Why does this matter? Because the gut needs space to complete its natural processes—not just digestion, but microbial regulation and repair.

Then comes rebuilding through food.

This is where prebiotics become essential—not optional. Without them, beneficial bacteria cannot thrive. A diverse, fiber-rich diet supports microbial diversity, which is directly linked to better metabolic and hormonal outcomes. Probiotic-rich foods add another layer of support—but they are only effective if the environment allows them to survive.

And ultimately, it’s the production of postbiotics—those anti-inflammatory, gut-repairing compounds—that signals real progress. That’s when the system begins to stabilize. The goal isn’t to follow a rigid identity. It’s to restore function.

Then comes repair—and this is where simplicity wins. Warm, easy-to-digest foods, like broths and slow-cooked meals, reduce strain while supporting the gut lining.

And finally, the most underestimated factor: sleep. If food builds the system, sleep restores it. It’s when the gut lining regenerates. When inflammation is regulated. When the microbiome stabilizes.

So ask the obvious question: Can the gut heal without sleep? It can’t. Yet sleep is often the first thing sacrificed—and the last thing addressed.

Fasting as Support, Not Stress

If a gut reset is about restoring balance, then fasting—when done correctly—can be a powerful tool. But the keyword is ‘correctly.’

Why does fasting work for some and backfire for others, especially women in midlife? Because without structure and proper nourishment, it becomes another form of stress.

With a quick, crash-course from King, the approach becomes measured. Instead of long, aggressive fasts, she recommends a rhythm your body can actually sustain: 12 to 16 hours, practiced two to three times a week. Enough to give the gut space to rest—but not so much that it triggers depletion.

The way you begin and end the fast matters just as much as the fast itself.

Start simply: hydration first.

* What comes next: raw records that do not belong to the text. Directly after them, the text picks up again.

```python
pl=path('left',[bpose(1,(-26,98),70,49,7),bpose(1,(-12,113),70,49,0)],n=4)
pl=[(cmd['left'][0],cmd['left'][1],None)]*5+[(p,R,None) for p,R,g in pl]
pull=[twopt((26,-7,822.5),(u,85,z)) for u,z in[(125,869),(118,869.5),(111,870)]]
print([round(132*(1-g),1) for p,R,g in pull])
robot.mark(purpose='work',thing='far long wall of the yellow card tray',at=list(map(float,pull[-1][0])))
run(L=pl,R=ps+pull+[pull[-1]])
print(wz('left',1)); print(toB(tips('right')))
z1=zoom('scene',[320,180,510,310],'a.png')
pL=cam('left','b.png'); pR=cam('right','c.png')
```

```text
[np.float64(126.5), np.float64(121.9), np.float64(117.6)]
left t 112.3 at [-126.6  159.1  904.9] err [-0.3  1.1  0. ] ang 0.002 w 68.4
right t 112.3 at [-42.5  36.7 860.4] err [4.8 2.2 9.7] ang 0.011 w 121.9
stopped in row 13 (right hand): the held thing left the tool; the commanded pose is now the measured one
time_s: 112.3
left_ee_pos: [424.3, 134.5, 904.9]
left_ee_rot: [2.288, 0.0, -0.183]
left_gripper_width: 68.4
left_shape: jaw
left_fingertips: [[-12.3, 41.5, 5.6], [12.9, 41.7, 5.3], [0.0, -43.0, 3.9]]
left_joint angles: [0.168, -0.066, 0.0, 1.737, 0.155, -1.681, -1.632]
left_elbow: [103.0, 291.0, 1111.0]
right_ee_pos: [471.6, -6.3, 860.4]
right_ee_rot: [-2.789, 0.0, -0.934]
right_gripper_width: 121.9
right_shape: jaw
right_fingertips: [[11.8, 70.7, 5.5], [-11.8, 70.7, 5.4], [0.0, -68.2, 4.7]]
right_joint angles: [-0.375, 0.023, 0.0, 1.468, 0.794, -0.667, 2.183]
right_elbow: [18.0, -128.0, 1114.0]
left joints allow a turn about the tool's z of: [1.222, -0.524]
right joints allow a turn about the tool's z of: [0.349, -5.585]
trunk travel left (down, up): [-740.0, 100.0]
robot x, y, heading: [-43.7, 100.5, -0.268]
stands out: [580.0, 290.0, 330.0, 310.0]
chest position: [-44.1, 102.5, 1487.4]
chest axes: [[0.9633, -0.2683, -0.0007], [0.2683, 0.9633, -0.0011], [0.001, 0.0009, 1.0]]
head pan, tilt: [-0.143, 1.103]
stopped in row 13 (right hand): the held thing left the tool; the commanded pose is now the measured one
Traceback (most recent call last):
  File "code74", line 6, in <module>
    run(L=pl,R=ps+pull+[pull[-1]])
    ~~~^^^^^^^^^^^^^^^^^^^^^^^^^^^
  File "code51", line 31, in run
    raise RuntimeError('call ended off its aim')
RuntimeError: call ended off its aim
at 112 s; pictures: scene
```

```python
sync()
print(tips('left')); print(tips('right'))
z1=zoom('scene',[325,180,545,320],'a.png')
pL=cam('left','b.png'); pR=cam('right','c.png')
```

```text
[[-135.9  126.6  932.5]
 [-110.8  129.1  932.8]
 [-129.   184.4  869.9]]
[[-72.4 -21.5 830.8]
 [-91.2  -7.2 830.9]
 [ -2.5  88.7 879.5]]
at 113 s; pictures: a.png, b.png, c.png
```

Water, ideally with a pinch of salt, helps restore electrolyte balance and supports cellular function after hours without intake.

Then, when it’s time to eat, the question isn’t what do I crave?—but what does my body need?

Breaking the fast with protein and fermented foods is intentional. Protein provides satiety and stabilizes blood sugar, while ferments introduce beneficial bacteria—helping the gut transition back into digestion without shock.

And then comes the discipline most people overlook: no snacking in between meals. Because constant grazing doesn’t support the gut—it interrupts it. It keeps digestion switched on, preventing the body from completing its natural cycles of repair.

Why It Works

Done properly, fasting doesn’t deplete—it recalibrates. It helps reduce inflammation, a key driver of both gut imbalance and menopausal symptoms. It activates autophagy, the body’s cellular cleanup process. And by giving the digestive system defined periods of rest, it improves overall gut function.

But its impact isn’t just internal—it’s felt. It shows up as less bloating, a steadier mood, fewer cravings, clearer skin, and, most importantly, deeper, more restorative sleep.

None of it requires intensity. It requires consistency, sequencing, and the understanding that the body isn’t working against you—it’s waiting to be properly supported. That shift in perspective, King would argue, is where the real reset begins.